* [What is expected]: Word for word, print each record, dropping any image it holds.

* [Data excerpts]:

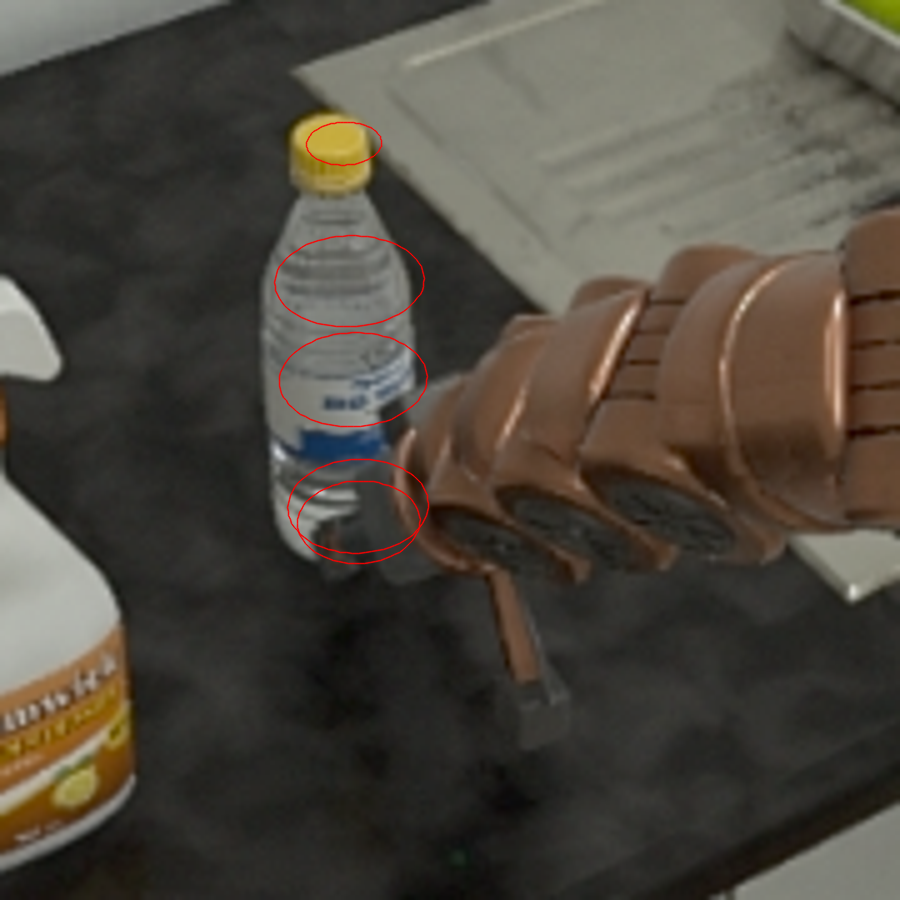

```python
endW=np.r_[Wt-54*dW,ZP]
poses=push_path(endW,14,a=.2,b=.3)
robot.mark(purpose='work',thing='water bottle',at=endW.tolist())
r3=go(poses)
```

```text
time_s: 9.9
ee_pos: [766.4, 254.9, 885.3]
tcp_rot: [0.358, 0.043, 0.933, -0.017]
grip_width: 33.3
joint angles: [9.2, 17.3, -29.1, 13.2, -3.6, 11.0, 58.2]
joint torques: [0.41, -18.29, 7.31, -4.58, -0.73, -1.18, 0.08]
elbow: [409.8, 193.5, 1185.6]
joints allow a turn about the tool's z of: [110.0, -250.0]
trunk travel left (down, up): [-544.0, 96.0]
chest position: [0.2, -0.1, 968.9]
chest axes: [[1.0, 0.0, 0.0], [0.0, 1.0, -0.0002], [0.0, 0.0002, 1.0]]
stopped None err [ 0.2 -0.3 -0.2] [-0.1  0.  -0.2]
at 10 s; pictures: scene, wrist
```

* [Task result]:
```python
endW=np.r_[Wt-54*dW,ZP]
poses=push_path(endW,14,a=.2,b=.3)
robot.mark(purpose='work',thing='water bottle',at=endW.tolist())
r3=go(poses)
```

```text
time_s: 9.9
ee_pos: [766.4, 254.9, 885.3]
tcp_rot: [0.358, 0.043, 0.933, -0.017]
grip_width: 33.3
joint angles: [9.2, 17.3, -29.1, 13.2, -3.6, 11.0, 58.2]
joint torques: [0.41, -18.29, 7.31, -4.58, -0.73, -1.18, 0.08]
elbow: [409.8, 193.5, 1185.6]
joints allow a turn about the tool's z of: [110.0, -250.0]
trunk travel left (down, up): [-544.0, 96.0]
chest position: [0.2, -0.1, 968.9]
chest axes: [[1.0, 0.0, 0.0], [0.0, 1.0, -0.0002], [0.0, 0.0002, 1.0]]
stopped None err [ 0.2 -0.3 -0.2] [-0.1  0.  -0.2]
at 10 s; pictures: scene, wrist
```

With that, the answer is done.